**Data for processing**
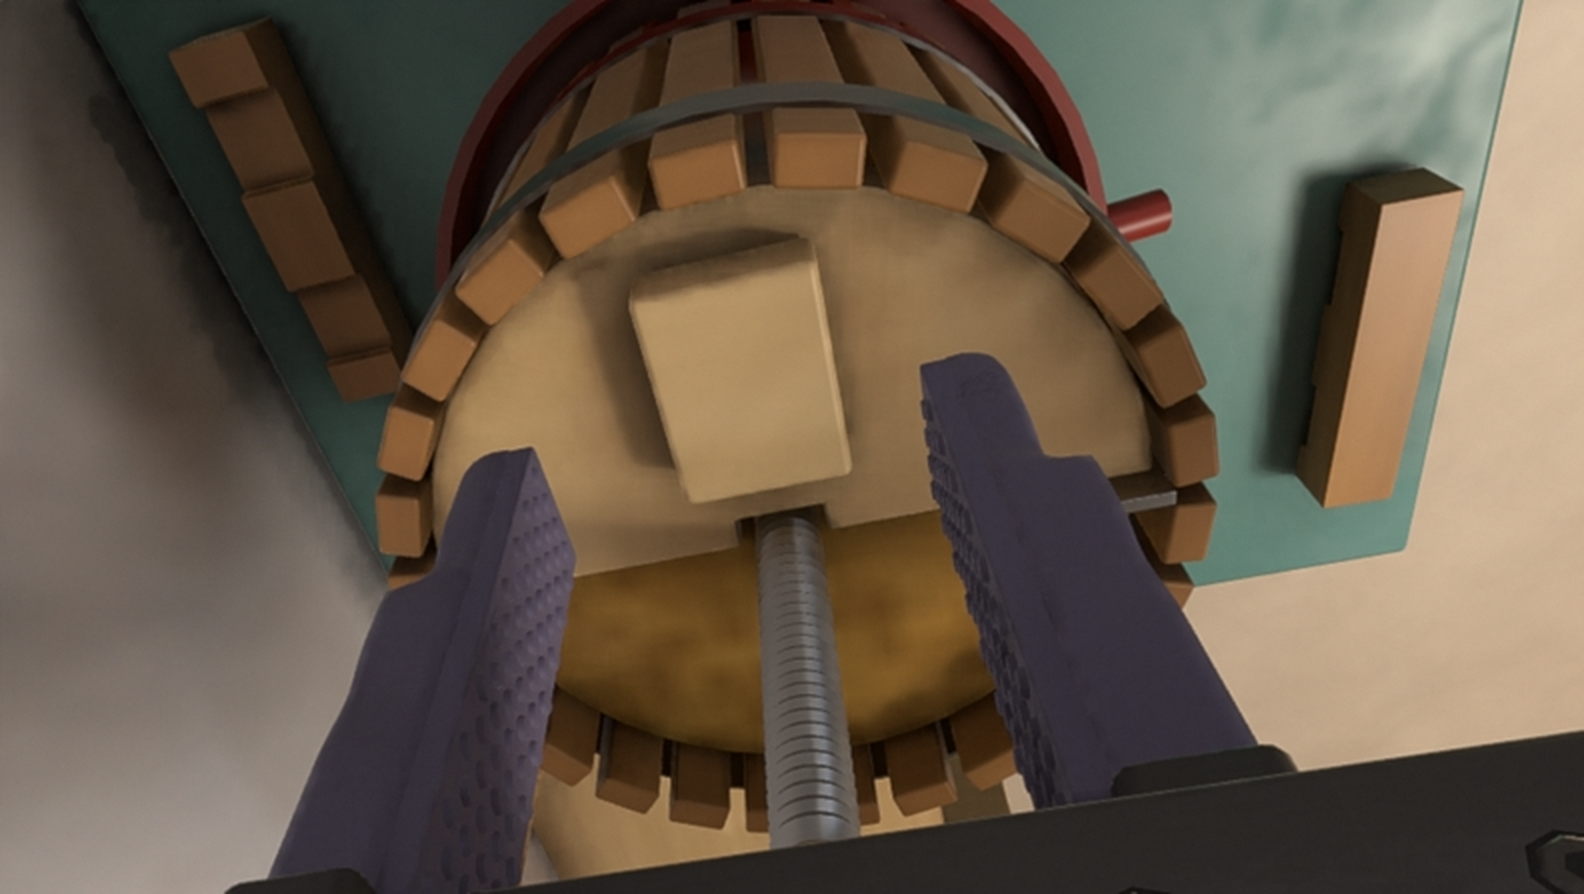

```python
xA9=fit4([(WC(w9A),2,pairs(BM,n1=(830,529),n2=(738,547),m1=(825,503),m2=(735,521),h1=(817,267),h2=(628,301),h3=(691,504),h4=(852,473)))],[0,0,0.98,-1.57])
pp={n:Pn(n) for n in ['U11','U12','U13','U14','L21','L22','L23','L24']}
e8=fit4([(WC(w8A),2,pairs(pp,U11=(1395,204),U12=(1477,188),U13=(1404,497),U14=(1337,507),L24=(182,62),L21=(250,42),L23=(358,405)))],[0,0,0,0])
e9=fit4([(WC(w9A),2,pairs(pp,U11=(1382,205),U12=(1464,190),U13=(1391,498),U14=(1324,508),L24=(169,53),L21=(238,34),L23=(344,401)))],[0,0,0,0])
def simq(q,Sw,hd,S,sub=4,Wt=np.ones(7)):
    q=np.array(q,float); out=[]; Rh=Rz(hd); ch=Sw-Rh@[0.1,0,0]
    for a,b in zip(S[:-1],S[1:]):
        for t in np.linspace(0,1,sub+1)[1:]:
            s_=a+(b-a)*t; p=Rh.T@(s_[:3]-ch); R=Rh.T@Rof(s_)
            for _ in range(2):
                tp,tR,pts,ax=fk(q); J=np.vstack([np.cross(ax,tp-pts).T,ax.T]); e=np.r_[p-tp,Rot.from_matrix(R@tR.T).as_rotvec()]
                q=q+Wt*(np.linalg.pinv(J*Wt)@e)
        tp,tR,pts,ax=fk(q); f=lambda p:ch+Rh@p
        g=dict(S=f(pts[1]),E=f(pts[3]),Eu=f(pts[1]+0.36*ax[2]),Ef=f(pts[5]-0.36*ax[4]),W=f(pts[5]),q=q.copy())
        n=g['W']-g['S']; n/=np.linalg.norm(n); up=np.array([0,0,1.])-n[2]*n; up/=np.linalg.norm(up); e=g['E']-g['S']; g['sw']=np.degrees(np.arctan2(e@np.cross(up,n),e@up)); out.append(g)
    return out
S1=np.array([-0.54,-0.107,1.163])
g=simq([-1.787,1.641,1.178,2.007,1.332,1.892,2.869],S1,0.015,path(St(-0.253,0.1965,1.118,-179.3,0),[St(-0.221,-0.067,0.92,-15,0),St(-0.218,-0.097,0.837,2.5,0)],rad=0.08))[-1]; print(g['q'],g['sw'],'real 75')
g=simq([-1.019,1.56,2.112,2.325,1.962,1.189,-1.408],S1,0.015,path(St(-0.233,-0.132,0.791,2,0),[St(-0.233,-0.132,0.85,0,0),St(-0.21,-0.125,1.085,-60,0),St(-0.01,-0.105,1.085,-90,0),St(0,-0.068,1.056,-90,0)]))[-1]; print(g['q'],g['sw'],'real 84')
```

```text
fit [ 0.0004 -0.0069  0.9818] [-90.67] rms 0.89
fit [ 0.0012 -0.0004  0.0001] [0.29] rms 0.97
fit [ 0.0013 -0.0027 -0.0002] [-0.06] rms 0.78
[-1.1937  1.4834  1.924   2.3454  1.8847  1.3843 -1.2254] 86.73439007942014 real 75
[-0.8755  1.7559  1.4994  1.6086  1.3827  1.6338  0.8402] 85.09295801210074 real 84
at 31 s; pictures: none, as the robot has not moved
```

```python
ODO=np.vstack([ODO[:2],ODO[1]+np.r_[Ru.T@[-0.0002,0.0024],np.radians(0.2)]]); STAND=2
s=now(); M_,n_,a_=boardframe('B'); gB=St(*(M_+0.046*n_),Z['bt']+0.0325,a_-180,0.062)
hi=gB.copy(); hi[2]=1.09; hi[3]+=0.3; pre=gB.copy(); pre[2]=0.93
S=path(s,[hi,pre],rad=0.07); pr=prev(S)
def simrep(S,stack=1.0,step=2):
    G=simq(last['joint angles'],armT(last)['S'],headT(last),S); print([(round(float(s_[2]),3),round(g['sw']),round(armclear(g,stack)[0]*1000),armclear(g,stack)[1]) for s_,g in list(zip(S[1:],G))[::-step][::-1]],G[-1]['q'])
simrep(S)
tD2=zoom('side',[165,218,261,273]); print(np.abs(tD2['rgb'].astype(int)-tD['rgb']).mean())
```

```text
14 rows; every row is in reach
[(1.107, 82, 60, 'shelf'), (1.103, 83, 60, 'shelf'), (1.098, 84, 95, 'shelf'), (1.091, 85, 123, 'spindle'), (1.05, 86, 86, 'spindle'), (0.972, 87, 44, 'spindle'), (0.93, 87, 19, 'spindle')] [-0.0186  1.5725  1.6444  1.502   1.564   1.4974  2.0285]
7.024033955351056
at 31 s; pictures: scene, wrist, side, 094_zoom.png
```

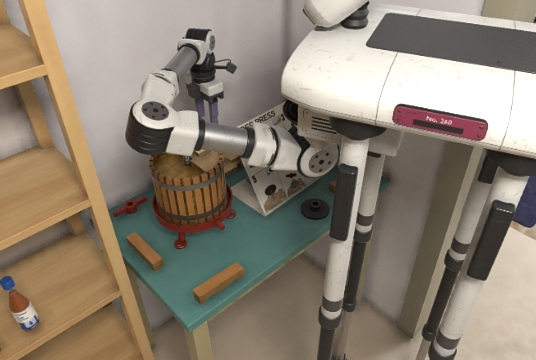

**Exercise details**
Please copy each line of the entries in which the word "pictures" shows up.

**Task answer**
at 31 s; pictures: none, as the robot has not moved
at 31 s; pictures: scene, wrist, side, 094_zoom.png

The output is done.